Understanding how people think is essential to improving how they learn, in controlled settings and in the complexity of everyday life. Caitlin Mills, Associate Professor at the University of Minnesota, is a cognitive scientist whose work examines how attention, mind wandering, and other real-world thought patterns influence learning and wellbeing. By combining traditional cognitive methods with emerging AI tools, she is expanding how researchers capture and interpret the flow of human thought. In this 5 Questions interview, Mills discusses what she’s learned, why studying everyday thinking matters, and how it can strengthen the future of learning research.
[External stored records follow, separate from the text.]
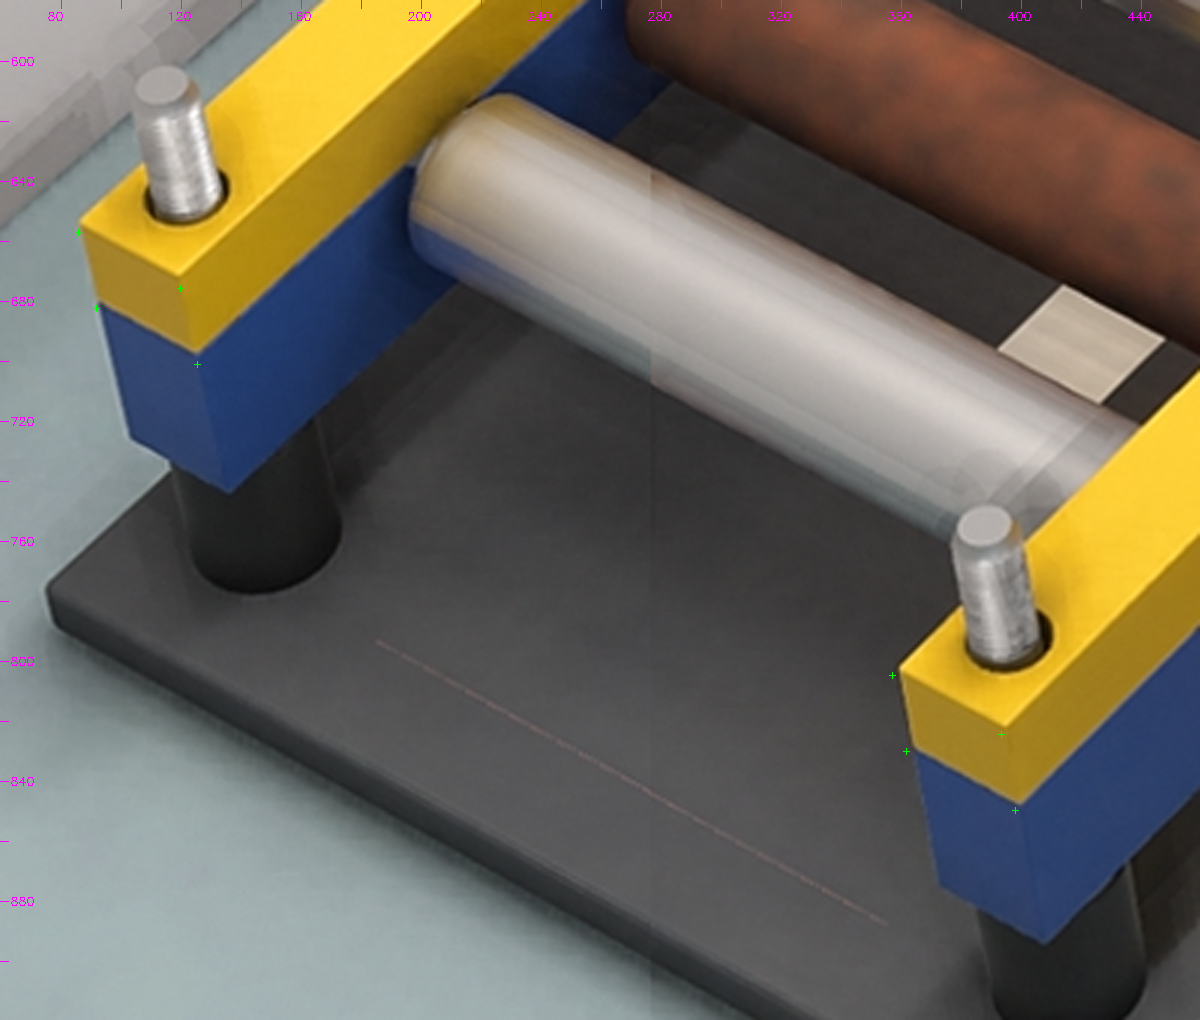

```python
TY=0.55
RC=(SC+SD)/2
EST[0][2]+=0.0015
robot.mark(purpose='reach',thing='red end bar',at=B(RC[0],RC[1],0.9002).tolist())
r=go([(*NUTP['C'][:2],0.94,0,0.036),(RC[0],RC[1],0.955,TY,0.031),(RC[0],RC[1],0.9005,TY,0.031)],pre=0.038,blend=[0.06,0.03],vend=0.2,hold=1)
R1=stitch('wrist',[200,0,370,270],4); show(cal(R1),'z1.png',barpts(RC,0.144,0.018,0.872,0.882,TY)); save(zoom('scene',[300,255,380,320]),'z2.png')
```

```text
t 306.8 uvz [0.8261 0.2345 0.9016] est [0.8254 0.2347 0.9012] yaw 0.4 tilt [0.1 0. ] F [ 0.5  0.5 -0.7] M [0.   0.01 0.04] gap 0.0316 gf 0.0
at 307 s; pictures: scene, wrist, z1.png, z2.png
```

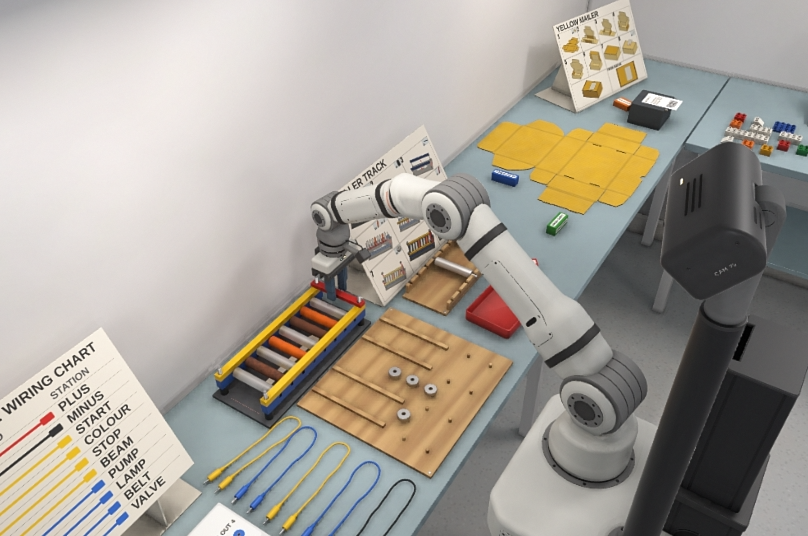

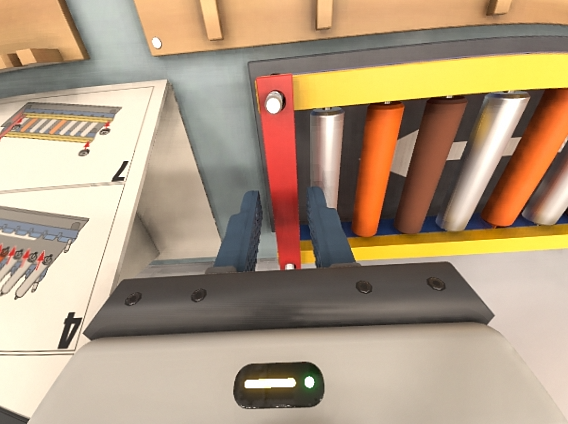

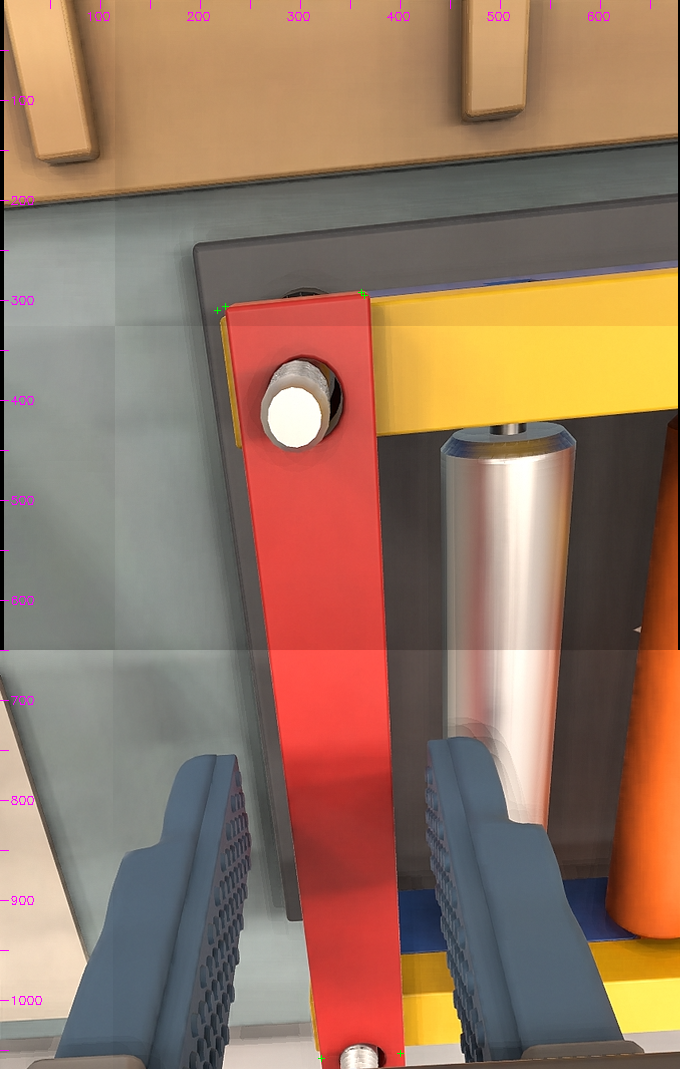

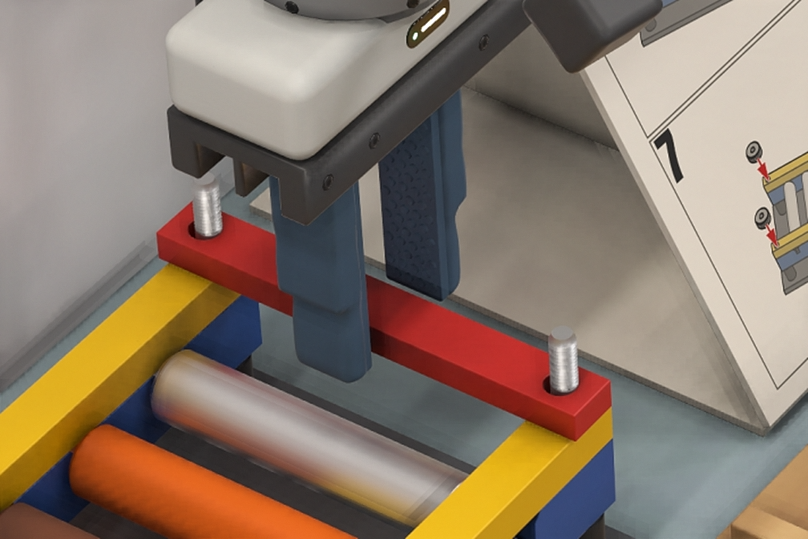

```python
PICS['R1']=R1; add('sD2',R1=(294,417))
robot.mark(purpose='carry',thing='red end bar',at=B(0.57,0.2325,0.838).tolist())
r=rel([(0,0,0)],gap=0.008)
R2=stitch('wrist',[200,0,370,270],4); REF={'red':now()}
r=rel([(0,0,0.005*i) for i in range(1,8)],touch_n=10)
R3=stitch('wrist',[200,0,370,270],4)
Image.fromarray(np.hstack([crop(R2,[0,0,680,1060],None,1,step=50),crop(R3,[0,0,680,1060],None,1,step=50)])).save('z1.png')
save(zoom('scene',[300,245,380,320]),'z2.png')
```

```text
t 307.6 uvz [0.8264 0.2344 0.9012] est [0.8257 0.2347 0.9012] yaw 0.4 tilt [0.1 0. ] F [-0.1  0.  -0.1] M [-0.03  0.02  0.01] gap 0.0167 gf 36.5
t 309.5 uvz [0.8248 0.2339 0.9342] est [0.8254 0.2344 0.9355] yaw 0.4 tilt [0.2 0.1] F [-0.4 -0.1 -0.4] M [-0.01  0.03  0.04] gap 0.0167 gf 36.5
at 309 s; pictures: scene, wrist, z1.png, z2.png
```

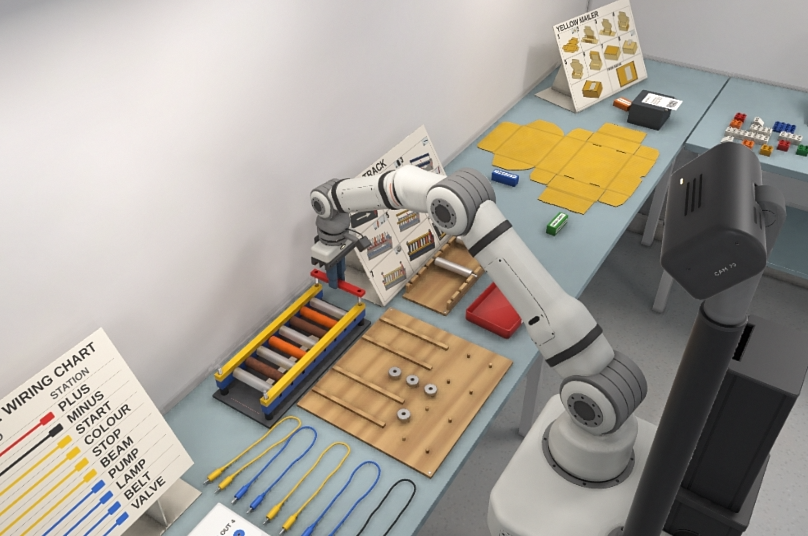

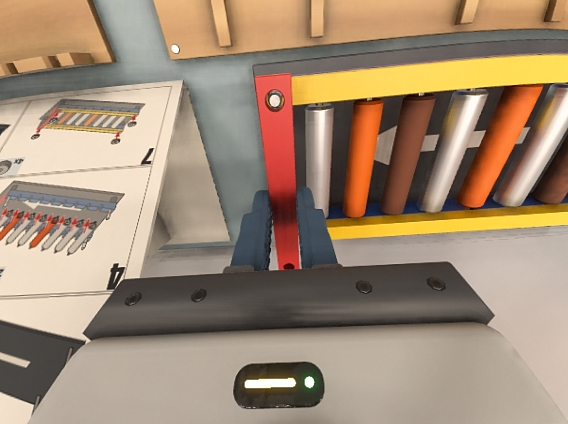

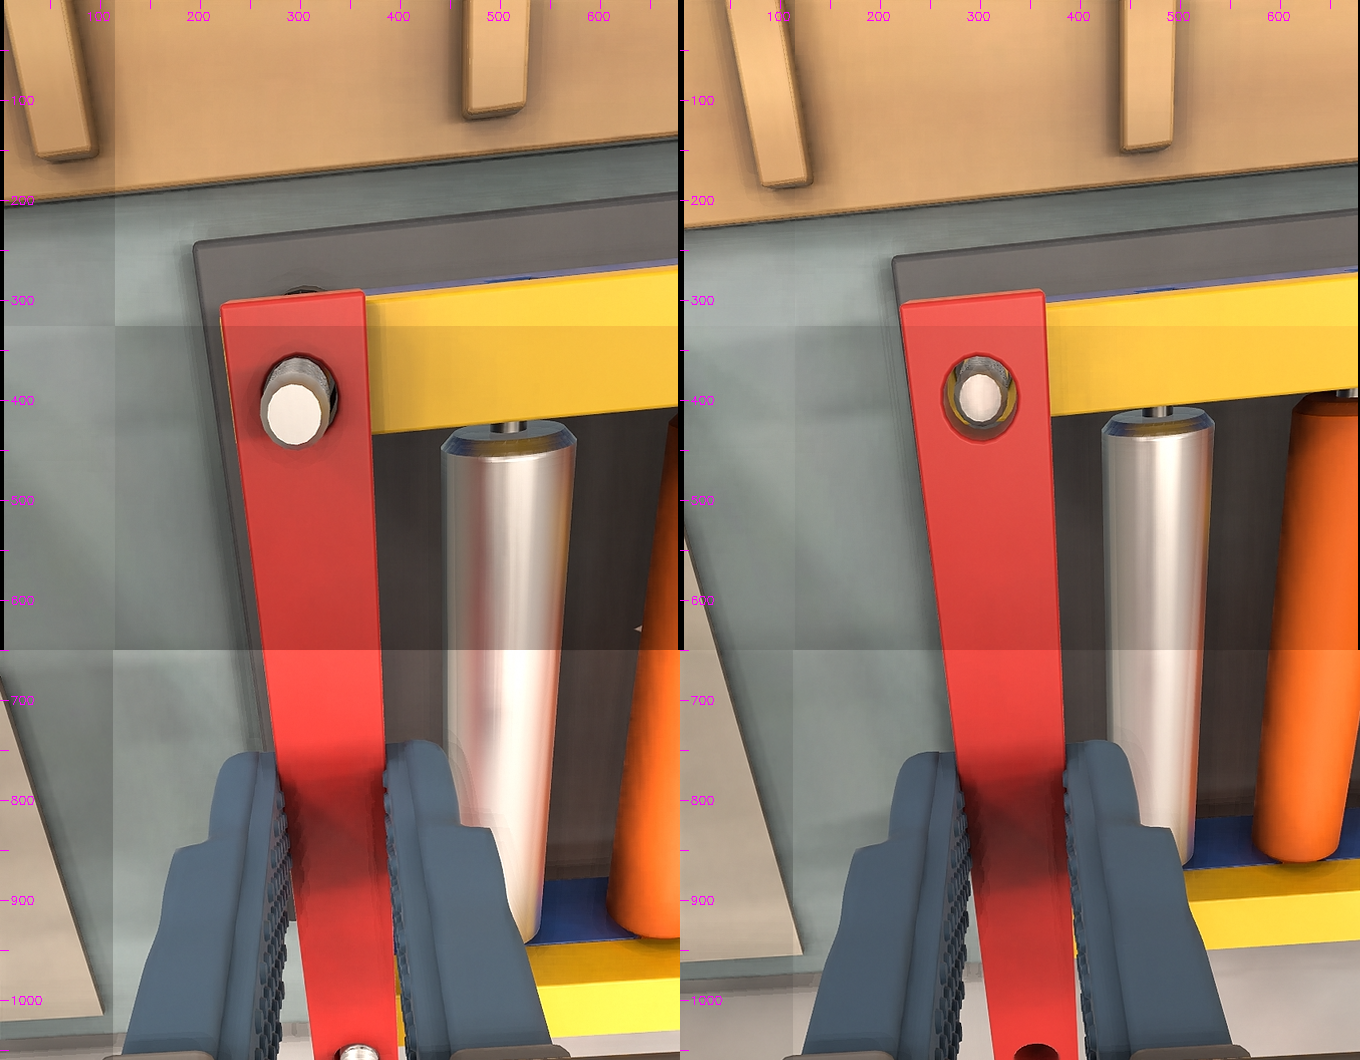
What is the nature of your work?

Caitlin Mills
Caitlin Mills

Most of my academic work has been rooted in trying to understand “thought” – why and how certain thoughts arise (like mind wandering, creative insights, boredom, improbable simulations) and how they are intertwined with how people learn, their wellbeing, and navigate the world around them.

I take a multi-method approach to this to better understand: 1) the conditions under which we experience various types of thoughts, such as daydreaming, having novel ideas, or being “stuck” on a problem; 2) how these thoughts support the way we learn and feel; and 3) the possibility of building AI-based solutions to measure and detect of these different types of thoughts in an effort to support future research and applications.

Why is this work important?

I guess this question could be answered a few different ways, which points to a bit of a divide in the way we view thoughts in research and society. A lot of work has focused primarily on understanding the ways to have “productive thoughts,” or ways to stay on task – effectively trying to mitigate things like mind wandering. We may (and do) want to stay focused sometimes, especially in high stakes situations. But we also want to understand more about our ability to let our minds flow from one topic to another while on a walk, the ability to make new connections while listening to a presentation, and to become deeply curious enough to get “stuck” in a rabbit hole while learning something new. Thoughts that are not explicitly goal-oriented have received less attention so far, despite being important today in a society where states like boredom are increasingly less tolerated. Ultimately, thinking about our own thoughts seems like a pretty important thing.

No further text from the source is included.